Since having been introduced to Rosie Robot in the cartoon series “The Jetsons”, we have been waiting for the day when robots finally step in and overtake some of the necessary but mundane household chores.

Luckily, one of my least favourite one is reaching the point of being almost completely robotized: vacuuming and mopping the floors.

When I moved to Barcelona, the apartment I ended up renting had the very common setup of flooring that is found in Spain: tiled floors in the bathroom and the kitchen, parquet flooring elsewhere.

This is my favorite setup: I never understood the British drive to install carpets everywhere – an apartment I had in Cambridge decades ago even had carpet in the bathroom, and the carpet in the bedroom had a patch of cloverleaf growing under one seam when we moved in.

I guess you either become immune to asthma if you grow up in an environment like that, or die trying.

After doing the manual mopping of the empty apartment before starting to fill it up with the cheap, cheerful and inherently functional IKEA-ware, I thought that it would be great to test how well the much promoted robotic vacuum cleaners actually perform.

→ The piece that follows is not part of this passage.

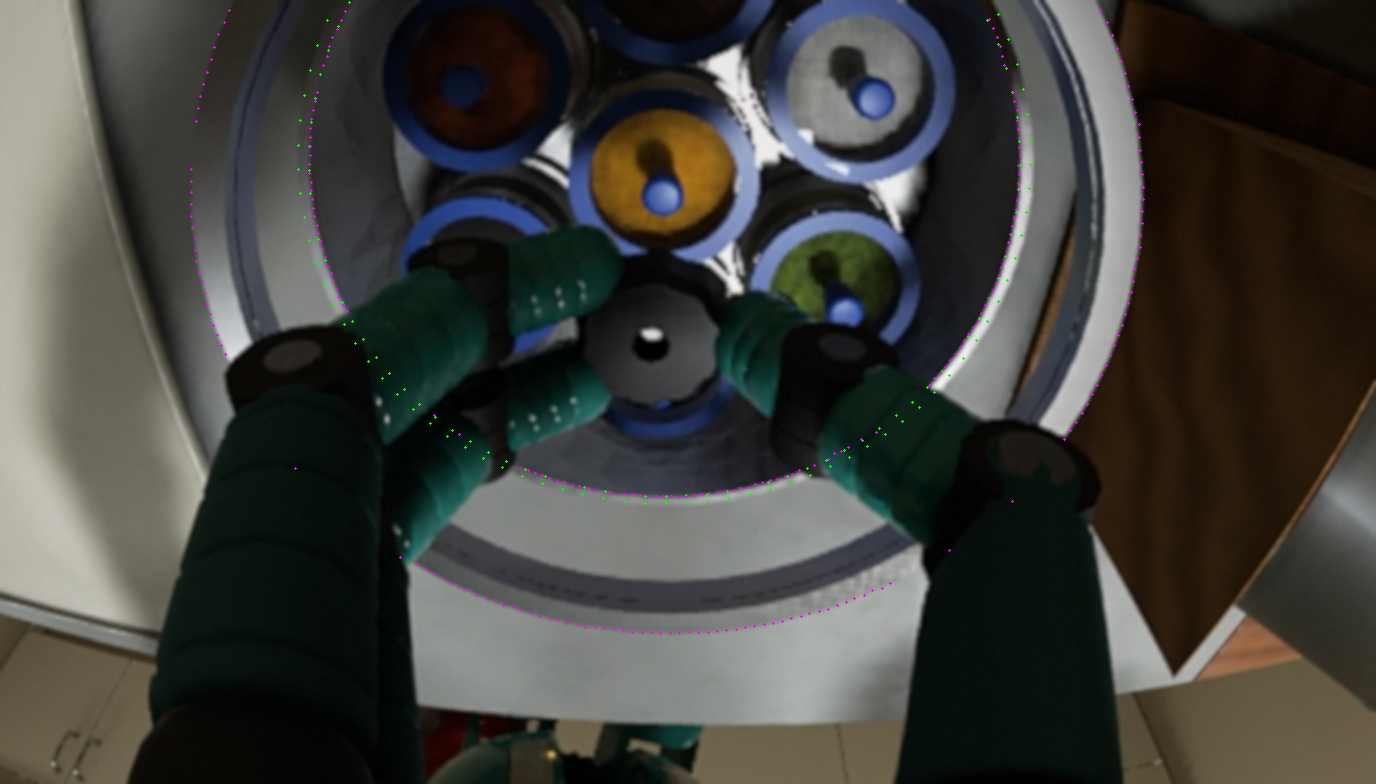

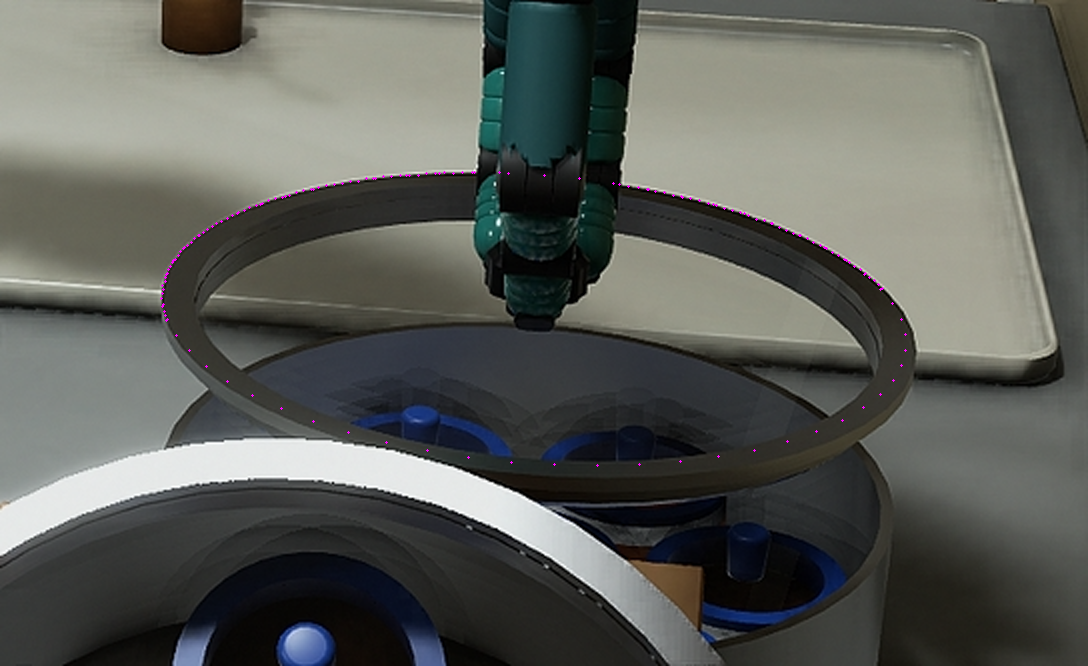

I investigated the market situation and waded through the plentiful reviews on the net, finally purchasing the Roborock S50, which for some obscure reasons is also sold as "Roborock S5" on some other markets. The last thumbs-up for this particular product was its promise to support also microfiber-based mopping of the floors: the only task more boring and tedious than vacuuming.

Setup was simple and by connecting it to the home Wi-Fi, it is also accessible remotely.

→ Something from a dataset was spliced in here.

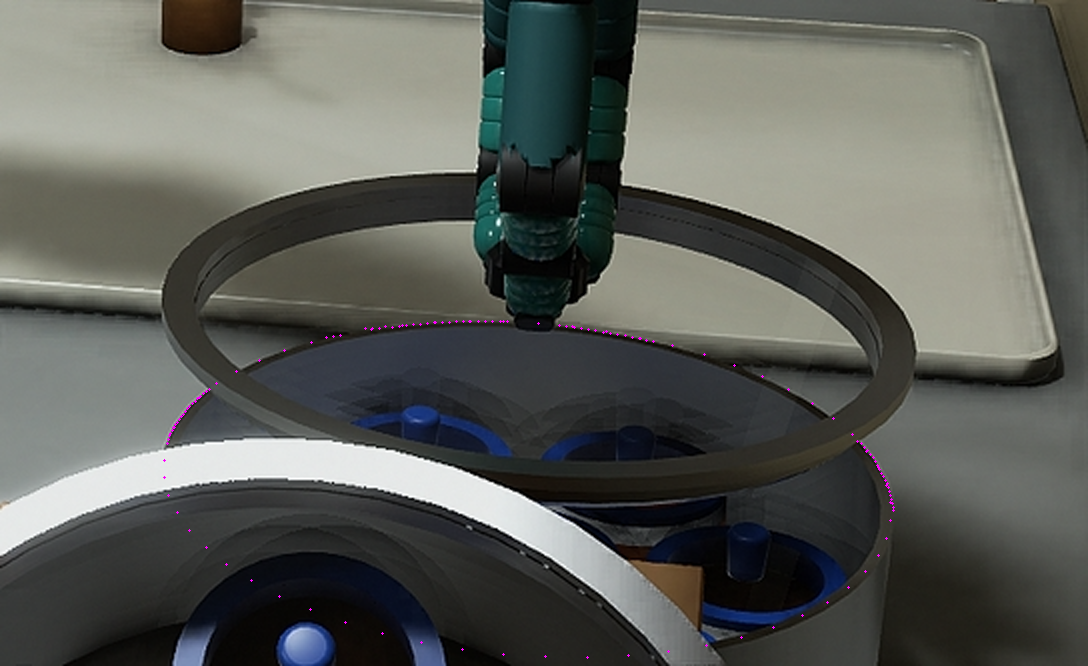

Now, after about 400 runs later, I’d say that I’m very happy with the purchase. Even calculating all the expendables (a continuous stream of new side and main brushes, microfiber sheets, and one broken water reservoir for the mop), the cost of an individual vacuuming round is about one euro. The weekly “wet wipe” takes you back by €2.50, because I opted not to wash and reuse the microfiber sheets, just throw them out after single use - cleaning them would need a separate cycle in the washing machine, and most likely the effectiveness of the microfiber is reduced in the wash.

As I live close to the city center, the main unit requires a cleanup about once per month to get rid of the fine black dust (mainly diesel soot from buses and lorries, I guess) that manages to climb up even to the sixth floor, but that is the amount of maintenance that I gladly make. At the same time I also replace the side brush and scrub and wash the main brush off of any grime it has accumulated.

The main brush also goes to recycling every 2-3 months: much sooner than the management software suggest, but there is a cheap supply of new ones on the net, if you just wade through the tens of seemingly identical suppliers of the same replacement parts.

That, by the way, is one area worth putting some effort into if you choose to follow this path: for example, the price of those microfiber sheets varies between roughly one and five euros per unit. Yet they appear to be functionally and even physically equivalent at both ends of the price spectrum.

I have been very impressed with the attention to the detail that this device has. Items like having a tiny brush that keeps the axle clean and resides inside the actual side brush show that we are not dealing with a generation zero device. The designers have clearly listened to feedback and improved the setup.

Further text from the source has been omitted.